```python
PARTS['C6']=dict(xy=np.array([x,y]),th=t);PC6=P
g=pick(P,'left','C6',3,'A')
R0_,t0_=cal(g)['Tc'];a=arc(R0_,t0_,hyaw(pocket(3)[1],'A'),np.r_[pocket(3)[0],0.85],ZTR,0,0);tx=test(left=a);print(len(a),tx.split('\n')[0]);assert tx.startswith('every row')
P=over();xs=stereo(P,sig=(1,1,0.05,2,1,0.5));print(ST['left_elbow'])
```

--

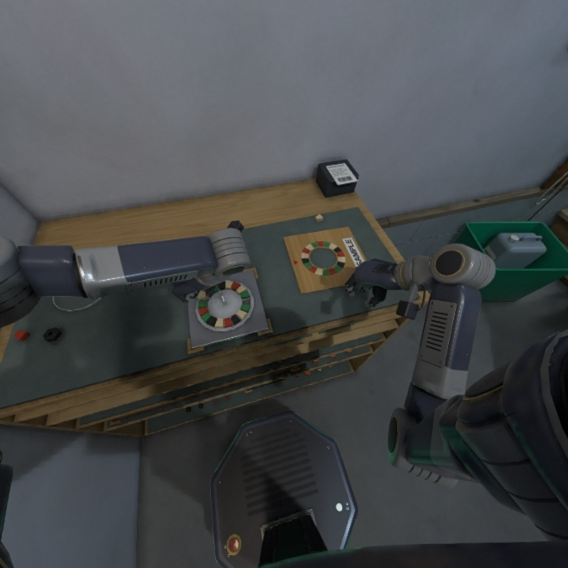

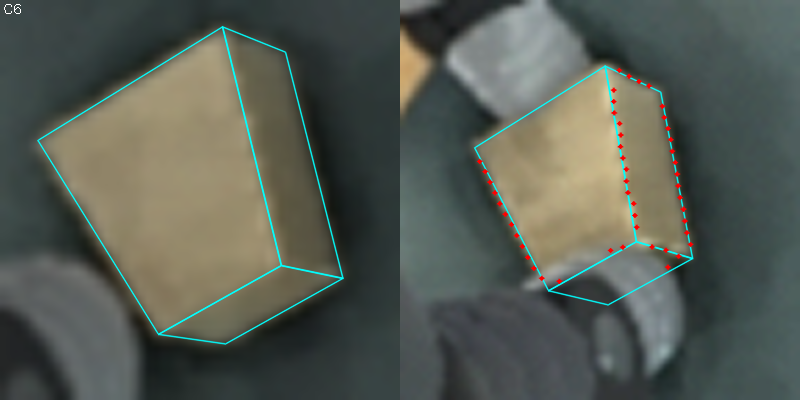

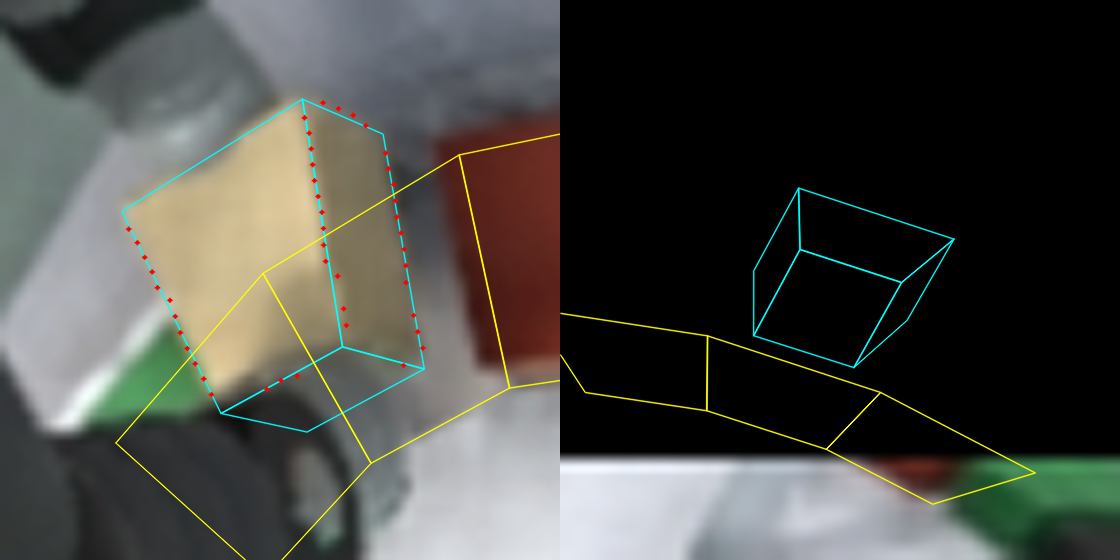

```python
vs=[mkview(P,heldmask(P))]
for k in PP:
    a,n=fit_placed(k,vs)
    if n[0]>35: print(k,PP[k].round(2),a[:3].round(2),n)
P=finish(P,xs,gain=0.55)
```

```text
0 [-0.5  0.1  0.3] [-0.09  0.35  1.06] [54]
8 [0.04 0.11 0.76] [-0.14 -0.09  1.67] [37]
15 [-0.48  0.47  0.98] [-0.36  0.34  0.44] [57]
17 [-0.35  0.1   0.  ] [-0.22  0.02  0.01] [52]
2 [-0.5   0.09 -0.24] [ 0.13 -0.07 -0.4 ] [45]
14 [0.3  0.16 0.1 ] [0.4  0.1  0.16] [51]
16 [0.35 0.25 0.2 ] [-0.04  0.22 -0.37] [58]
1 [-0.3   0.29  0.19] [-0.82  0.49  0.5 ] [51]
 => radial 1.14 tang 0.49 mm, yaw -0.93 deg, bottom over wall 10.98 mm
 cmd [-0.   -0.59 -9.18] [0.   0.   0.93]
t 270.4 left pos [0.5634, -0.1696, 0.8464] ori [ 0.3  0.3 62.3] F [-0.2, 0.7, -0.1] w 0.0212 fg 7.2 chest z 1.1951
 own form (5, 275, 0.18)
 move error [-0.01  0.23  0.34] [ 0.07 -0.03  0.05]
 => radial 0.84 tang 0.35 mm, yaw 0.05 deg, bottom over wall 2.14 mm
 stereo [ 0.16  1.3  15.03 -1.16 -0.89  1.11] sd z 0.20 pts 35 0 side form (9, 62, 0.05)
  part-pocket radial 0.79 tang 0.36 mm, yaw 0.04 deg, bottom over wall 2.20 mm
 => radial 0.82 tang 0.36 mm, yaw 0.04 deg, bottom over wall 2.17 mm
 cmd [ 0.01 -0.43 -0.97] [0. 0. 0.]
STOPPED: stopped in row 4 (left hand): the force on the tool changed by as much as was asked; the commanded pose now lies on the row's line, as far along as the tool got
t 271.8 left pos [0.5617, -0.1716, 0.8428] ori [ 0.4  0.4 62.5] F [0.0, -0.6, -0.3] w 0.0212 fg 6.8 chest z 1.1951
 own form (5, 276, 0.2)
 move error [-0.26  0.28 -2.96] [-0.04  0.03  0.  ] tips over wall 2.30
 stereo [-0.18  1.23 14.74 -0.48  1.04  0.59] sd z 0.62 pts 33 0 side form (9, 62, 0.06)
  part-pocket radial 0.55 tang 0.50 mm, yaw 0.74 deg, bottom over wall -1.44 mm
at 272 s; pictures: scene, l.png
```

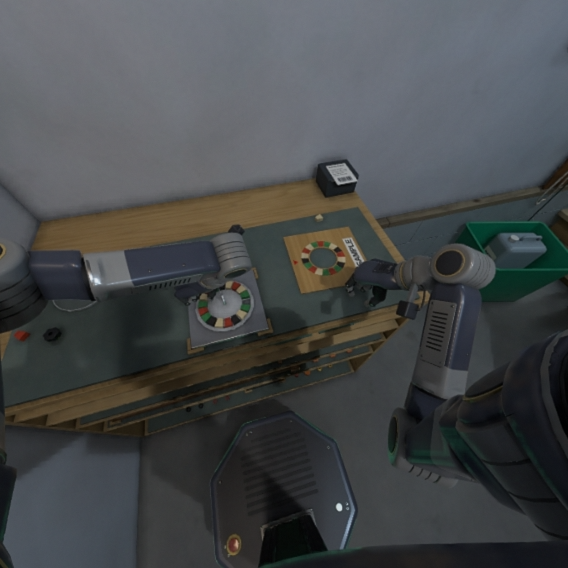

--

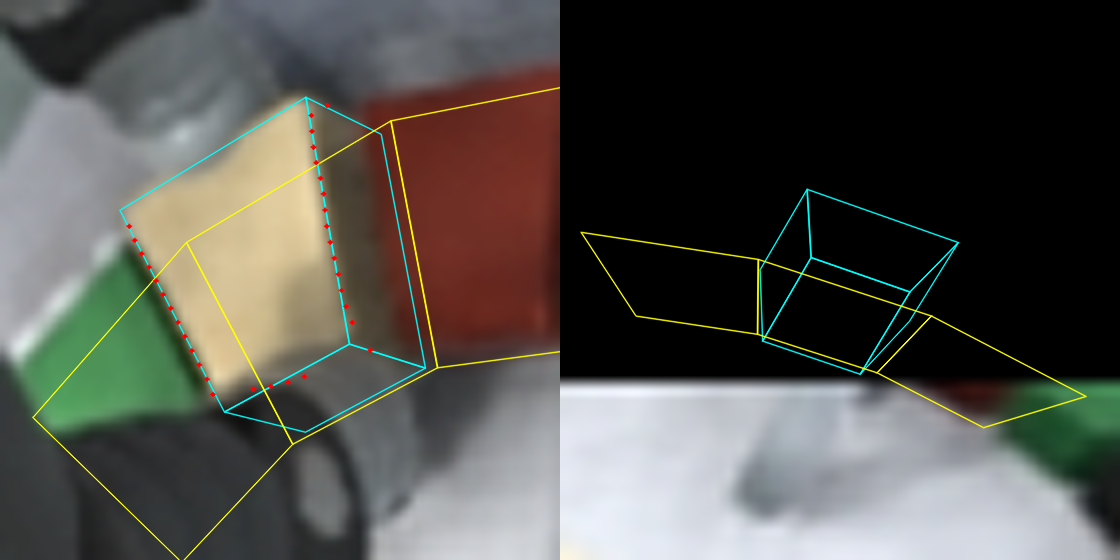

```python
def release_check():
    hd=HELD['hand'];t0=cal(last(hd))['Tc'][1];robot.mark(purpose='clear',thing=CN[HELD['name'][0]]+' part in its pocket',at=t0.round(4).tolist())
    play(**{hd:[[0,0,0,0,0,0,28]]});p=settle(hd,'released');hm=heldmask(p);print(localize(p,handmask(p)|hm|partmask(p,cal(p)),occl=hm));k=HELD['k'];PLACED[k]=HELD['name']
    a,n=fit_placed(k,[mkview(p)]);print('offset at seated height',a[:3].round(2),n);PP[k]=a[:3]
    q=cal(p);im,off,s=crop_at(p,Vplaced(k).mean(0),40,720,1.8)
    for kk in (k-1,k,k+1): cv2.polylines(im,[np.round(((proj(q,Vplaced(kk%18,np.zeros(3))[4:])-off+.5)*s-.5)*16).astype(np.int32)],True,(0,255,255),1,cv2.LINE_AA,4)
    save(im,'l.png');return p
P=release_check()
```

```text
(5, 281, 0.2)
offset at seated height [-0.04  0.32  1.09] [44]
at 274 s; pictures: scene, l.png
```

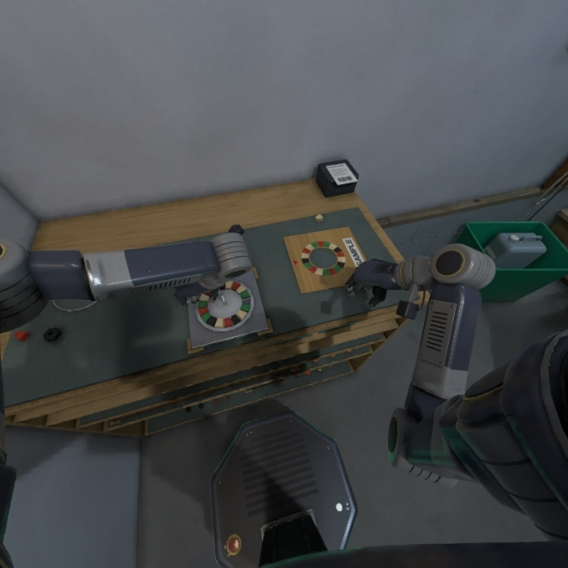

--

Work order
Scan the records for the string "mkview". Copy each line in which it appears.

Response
vs=[mkview(P,heldmask(P))]
    a,n=fit_placed(k,[mkview(p)]);print('offset at seated height',a[:3].round(2),n);PP[k]=a[:3]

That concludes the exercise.